O diretor-geral da Agevisa, Gilvander Gregório de Lima lembrou que, “tanto o atendimento quanto o tratamento, incluindo a medicação, são totalmente gratuitos. Todas unidades básicas de saúde estão capacitadas para receber os pacientes, que em caso de suspeita não devem procurar o pronto socorro João Paulo II nem o Hospital de Base.
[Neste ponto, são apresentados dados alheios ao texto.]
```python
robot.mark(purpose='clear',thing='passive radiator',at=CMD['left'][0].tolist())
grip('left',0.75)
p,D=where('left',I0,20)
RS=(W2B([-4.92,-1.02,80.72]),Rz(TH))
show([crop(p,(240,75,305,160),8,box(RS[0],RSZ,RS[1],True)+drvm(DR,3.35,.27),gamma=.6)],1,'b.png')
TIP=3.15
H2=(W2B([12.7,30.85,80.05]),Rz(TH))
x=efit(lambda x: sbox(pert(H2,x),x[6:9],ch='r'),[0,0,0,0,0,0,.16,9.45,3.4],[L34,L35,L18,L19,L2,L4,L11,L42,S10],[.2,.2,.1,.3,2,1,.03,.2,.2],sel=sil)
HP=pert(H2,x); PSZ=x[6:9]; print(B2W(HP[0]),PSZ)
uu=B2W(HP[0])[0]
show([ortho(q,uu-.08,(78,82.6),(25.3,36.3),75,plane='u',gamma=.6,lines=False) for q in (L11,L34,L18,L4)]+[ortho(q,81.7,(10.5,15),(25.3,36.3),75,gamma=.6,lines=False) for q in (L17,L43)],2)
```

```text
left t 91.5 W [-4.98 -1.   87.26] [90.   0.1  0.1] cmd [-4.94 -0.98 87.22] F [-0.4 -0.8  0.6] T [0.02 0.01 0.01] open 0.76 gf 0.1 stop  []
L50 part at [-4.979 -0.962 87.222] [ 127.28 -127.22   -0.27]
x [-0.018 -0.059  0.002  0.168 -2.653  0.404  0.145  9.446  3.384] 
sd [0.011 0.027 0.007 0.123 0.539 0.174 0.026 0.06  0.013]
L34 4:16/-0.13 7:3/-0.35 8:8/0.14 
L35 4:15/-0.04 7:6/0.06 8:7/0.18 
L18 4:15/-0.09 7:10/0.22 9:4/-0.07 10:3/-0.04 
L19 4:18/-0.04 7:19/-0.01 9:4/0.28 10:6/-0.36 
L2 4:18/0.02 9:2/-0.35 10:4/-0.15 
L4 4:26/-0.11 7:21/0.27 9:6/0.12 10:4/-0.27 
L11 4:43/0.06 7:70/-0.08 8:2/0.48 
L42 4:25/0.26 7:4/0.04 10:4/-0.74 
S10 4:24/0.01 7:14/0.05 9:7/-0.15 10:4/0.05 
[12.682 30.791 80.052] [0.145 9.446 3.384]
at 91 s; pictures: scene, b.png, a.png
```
Procurem os postos de saúde”, orienta o responsável estadual pela Vigilância em Saúde, lembrando que, “a tuberculose é uma doença antiga, de fácil tratamento, mas depende sobretudo do paciente”, salientou.

A gerente técnica da Vigilância Epidemiológica, médica epidemiologista, Arlete Baldez disse que, entre os desafios a serem enfrentados está a melhoria do índice de cura. “O Ministério da Saúde preconiza 85% de cura, no entanto, principalmente por conta dos casos de abandono, não conseguimos atingir essa meta”, ressaltou.

Já a coordenadora estadual de Combate e Controle da Tuberculose, Nilda Barros fez um alerta quanto à importância da detecção tempestiva. “Todo caso de tosse insistente por mais de três semanas deve ser investigado. Uma pessoa que está com o bacilo da doença e que não procura tratamento, está infectando diversas outras pessoas a sua volta”. Segundo Nilda Barros, o Teste Rápido Molecular, disponível em Porto Velho, Ariquemes, Ji-Paraná e Cacoal, garante o diagnóstico com 100% de confiabilidade.